Fan-Demonstration in Berlin

Tausende Fußballfans demonstrierten für den Erhalt der Fankultur

150 FCM-Fans bei der Fandemo am 9. Oktober in Berlin

Bereits um 8 Uhr trafen sich am 9. Oktober die Magdeburger Ultras im Fanprojekt, um den Tag mit einem gemeinsamen Frühstück einzuleiten.

Vor Antritt der Zugreise nach Berlin fuhr die Gruppe geschlossen zum Hotel „Lindenweiler“ und verabschiedete die 1. Herrenmannschaft des FCM, die am selben Tag in Stedten ein Landespokalspiel zu absolvieren hatte.

Mit bewegenden Worten wurde der Mannschaft und dem Trainerstab mitgeteilt, dass Block U an diesem Tag für den Erhalt der Fankultur in Berlin demonstrieren werde, die Mannschaft sich jedoch sowohl in guten als auch in schlechten Zeiten stets der Unterstützung der aktiven FCM-Fanszene gewiss sein könne, solange sie auf dem Platz alles für den FCM gäbe.
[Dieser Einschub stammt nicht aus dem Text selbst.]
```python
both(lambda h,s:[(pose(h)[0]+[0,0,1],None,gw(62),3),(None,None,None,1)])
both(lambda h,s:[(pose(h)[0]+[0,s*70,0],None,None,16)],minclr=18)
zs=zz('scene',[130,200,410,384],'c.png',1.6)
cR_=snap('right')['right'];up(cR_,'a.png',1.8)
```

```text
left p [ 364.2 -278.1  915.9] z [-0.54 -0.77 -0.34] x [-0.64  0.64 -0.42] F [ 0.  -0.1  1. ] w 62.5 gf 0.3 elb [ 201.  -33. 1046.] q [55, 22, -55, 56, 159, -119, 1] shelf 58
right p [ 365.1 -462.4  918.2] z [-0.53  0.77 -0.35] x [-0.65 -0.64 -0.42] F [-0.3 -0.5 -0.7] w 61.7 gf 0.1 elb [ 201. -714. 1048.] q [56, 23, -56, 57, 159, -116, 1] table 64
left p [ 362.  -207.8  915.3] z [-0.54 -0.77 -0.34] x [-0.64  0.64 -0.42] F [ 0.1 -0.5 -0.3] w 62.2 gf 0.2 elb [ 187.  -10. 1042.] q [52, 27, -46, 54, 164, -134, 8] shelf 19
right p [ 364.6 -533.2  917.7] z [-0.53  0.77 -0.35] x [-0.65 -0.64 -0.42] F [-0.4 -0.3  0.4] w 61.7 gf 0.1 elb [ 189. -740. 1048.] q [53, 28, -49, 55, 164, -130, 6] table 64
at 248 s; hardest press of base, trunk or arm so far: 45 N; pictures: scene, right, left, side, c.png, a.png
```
Fandemo in Berlin ein voller Erfolg: 10.000 auf der Straße

Berlin, 10. Oktober 2010 – Die gemeinsame Fandemonstration, zu der die drei Fanorganisationen Unsere Kurve, BAFF und ProFans gemeinsam mit weiteren Fan- und Ultragruppen aus ganz Deutschland aufgerufen hatten, wird von den Organisatoren als voller Erfolg gewertet. Mehr als 160 Fangruppen von mehr als 50 Vereinen folgten dem Aufruf und kamen nach Berlin. Insgesamt gingen 10.000 Menschen für ihre Fankultur auf die Straße.
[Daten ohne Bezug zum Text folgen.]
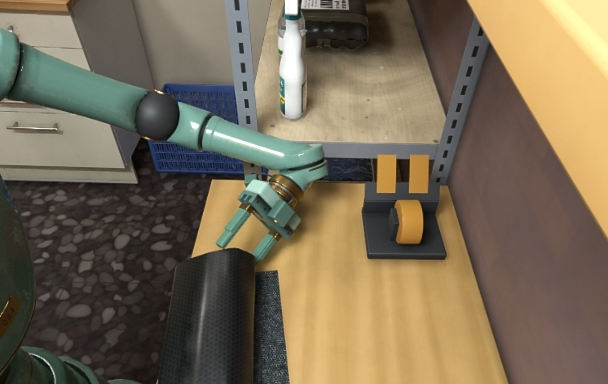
Lautstark und bunt ging es auf der Demonstration zu, während der es vollkommen friedlich blieb. Die Teilnehmer machten Werbung für eine bunte, kreative und vielseitig faszinierende Fankultur. Dabei nutzten sie zahlreiche Fahnen, Transparente und Doppelhalter. Mehrere Redner informierten, worum es den Fans geht und ernteten dafür Applaus.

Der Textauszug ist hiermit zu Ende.